Dong Xi (simplified Chinese: 东西; traditional Chinese: 東西; pinyin: Dōng Xī; born 1966) is the pen name of Tian Dailin (simplified Chinese: 田代琳; traditional Chinese: 田代琳; pinyin: Tián Dàilín). He was born in Tian'e County in Guangxi. Dong Xi is a writer of novels, short stories, and screenplays. Six of his works have been adapted for movie and television. He is a member of China Writers Association and the All China Youth Federation and vice-chairman of Guangxi Federation of Literature and Art. He splits his time between a post at the Guangxi University for Nationalities and Beijing.

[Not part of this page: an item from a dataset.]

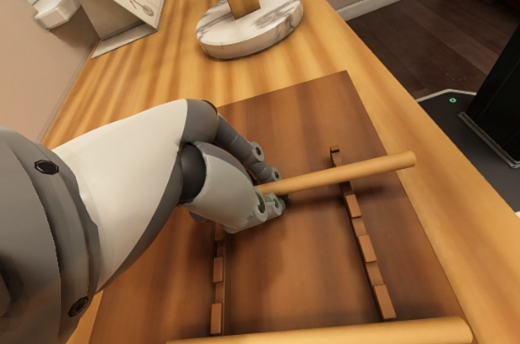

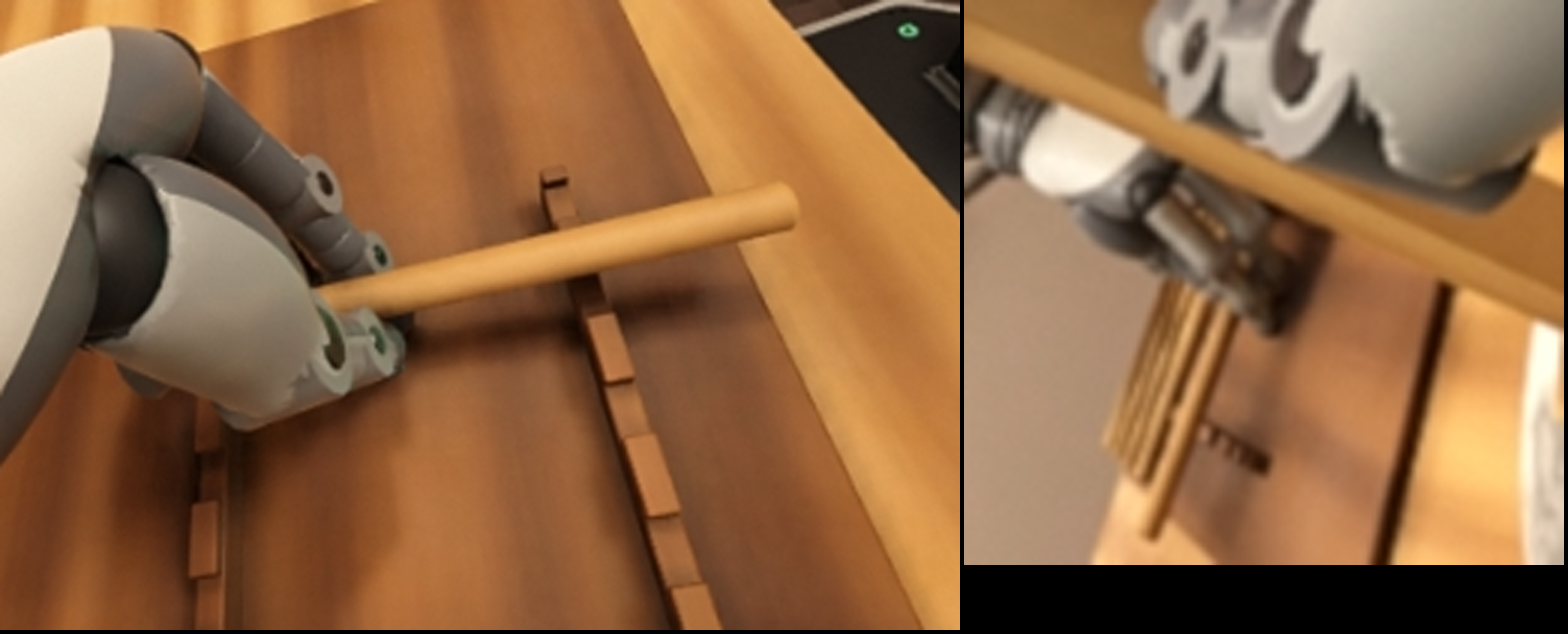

== Early life and first publications ==
Dong Xi was born in Guli in northwest Guangxi. His family suffered during the Cultural Revolution due to their formerly privileged status. Following the beginning of the reform and opening up, Dong Xi was able to join the Chinese department of Hechi Normal College (now known as Hechi University), a small college in northwestern Guangxi on the southern end of the Yunnan–Guizhou Plateau. It was at school that Dong Xi began submitting work to literary journals and magazines, including Tibet Literature, West China Literature, and Guangxi Literature. In the fall of 1992, Dong Xi broke into major literary magazines, publishing short fiction and two novellas in Harvest, Flower City and Chinese Writer.

== Success as a writer and adapting work for the screen ==
Dong Xi's short fiction and novellas are often grouped together with other work from writers that emerged in urban China in the 1980s. He eventually moved to Beijing and began working with screenwriters, as well as adapting his own work for TV and film. His most notable adaptation for film is the 2002 film, Sky Lovers, based on his novel, Life Without Language (the same novella was adapted for a 20-episode TV series by Guangxi Mandile Film and Culture Co. Ltd.). The adaptation won a Best Artistic Contribution at the 15th Tokyo International Film Festival. My Sister's Dictionary (2005) was adapted from Dong Xi's A Resounding Slap in the Face (1998).

== Notable works ==
- Life Without Language (Nanjing: Jiangsu Literature and Art Publishing House, 1995). Adapted for the 2002 film, Sky Lovers. Won the Lu Xun Literary Prize's National Excellent Novella Award in 1995. Translated as "Life Without Language" by Dylan Levi King in Chinese Literature Today (Volume 7, 2018).
- A Resounding Slap in the Face (Changchun: Changchun Publishing House, 1998). Currently untranslated. Adapted for TV as Slap! and for film as My Sister's Dictionary (2005).
- Record of Regret (Beijing: People's Literature Publishing House, 2005). Translated as Record of Regret by Dylan Levi King for University of Oklahoma Press (2018).
- Fate Rewritten (Shanghai: Shanghai Literature and Art Publishing House, 2015). Translated as Fate Rewritten by John Balcom for Sinoist Books (2024).
- Ripples in the Lake (Beijing: People's Literature Publishing House, 2021). Won the Mao Dun Literature Prize in 2023. Translated as Ripples in the Lake by James Trapp for Sinoist Books (2026).